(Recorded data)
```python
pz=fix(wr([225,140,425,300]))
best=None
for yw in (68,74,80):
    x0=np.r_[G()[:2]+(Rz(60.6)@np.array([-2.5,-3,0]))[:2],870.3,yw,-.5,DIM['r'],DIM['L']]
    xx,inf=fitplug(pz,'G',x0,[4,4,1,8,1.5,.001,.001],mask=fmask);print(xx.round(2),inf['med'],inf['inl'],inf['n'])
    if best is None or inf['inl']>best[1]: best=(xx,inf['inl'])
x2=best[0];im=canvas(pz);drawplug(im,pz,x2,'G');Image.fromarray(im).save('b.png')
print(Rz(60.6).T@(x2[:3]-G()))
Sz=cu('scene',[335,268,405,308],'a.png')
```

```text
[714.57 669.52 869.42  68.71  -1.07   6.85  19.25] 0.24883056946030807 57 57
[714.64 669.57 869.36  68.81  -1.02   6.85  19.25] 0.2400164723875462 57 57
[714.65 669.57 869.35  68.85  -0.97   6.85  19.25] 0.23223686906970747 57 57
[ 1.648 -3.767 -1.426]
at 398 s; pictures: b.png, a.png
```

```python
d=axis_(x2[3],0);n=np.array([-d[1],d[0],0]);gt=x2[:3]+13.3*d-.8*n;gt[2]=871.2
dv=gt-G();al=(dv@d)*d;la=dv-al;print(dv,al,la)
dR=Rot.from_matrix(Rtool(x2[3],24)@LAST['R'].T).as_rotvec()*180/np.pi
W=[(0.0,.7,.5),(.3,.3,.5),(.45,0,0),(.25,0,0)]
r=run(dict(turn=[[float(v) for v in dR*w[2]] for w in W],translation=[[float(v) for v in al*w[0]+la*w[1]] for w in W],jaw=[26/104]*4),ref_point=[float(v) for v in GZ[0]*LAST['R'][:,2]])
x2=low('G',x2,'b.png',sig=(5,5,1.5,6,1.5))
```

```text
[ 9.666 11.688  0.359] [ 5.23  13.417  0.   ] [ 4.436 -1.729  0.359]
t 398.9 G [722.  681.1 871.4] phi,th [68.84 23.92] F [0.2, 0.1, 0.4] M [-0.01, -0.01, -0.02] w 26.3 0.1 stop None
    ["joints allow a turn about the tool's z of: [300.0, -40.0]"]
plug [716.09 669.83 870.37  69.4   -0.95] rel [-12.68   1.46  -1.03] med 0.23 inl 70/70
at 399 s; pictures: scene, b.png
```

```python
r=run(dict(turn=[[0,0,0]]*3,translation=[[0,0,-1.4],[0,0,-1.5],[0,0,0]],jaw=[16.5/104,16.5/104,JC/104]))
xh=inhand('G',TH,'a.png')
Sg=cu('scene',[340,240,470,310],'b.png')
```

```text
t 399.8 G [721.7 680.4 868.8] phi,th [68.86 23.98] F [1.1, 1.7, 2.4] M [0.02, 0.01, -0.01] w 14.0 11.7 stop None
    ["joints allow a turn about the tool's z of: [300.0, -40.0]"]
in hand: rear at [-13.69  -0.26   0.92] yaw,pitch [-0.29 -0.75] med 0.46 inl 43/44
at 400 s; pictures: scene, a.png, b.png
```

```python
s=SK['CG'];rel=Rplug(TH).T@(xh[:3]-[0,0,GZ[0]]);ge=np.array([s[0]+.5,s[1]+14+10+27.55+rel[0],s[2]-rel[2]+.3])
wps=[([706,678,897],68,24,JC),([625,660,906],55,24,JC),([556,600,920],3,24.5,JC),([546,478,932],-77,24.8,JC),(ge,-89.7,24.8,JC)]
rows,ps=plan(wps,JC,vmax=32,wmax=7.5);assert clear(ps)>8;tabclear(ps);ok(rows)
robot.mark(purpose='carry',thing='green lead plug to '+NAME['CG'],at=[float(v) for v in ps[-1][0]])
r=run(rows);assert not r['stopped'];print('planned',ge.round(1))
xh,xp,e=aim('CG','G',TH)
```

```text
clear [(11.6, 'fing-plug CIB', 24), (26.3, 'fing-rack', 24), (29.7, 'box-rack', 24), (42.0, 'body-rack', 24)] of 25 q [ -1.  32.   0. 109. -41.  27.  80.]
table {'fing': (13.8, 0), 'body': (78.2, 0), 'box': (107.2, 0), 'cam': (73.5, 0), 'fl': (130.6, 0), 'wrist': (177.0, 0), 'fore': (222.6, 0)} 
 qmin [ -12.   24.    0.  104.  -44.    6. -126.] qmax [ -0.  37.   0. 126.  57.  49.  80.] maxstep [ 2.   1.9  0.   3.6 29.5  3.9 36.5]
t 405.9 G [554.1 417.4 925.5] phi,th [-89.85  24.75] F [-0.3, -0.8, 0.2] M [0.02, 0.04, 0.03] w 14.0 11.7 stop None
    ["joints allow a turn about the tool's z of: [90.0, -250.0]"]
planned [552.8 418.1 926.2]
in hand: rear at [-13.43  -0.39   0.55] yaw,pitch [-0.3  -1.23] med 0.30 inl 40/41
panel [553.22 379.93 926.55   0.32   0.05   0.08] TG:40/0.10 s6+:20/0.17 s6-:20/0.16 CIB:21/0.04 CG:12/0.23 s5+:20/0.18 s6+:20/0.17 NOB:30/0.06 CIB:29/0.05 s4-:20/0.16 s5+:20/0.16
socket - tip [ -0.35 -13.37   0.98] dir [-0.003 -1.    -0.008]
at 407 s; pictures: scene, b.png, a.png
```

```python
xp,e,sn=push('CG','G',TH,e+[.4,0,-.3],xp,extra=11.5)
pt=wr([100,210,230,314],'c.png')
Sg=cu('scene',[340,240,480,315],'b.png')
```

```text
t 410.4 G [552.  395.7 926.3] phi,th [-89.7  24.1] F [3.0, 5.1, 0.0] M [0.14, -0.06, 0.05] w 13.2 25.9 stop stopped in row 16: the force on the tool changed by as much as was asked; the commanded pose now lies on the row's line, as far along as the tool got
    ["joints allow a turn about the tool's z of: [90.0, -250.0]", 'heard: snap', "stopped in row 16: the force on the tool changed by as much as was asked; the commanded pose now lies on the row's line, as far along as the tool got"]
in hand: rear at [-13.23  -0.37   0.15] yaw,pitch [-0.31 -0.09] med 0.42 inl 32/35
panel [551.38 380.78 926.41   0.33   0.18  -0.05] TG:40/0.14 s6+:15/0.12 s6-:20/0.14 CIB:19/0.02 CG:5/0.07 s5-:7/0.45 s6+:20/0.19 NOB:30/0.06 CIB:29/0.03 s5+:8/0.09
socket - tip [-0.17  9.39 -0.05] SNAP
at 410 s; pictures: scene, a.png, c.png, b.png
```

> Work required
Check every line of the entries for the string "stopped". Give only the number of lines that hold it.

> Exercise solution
3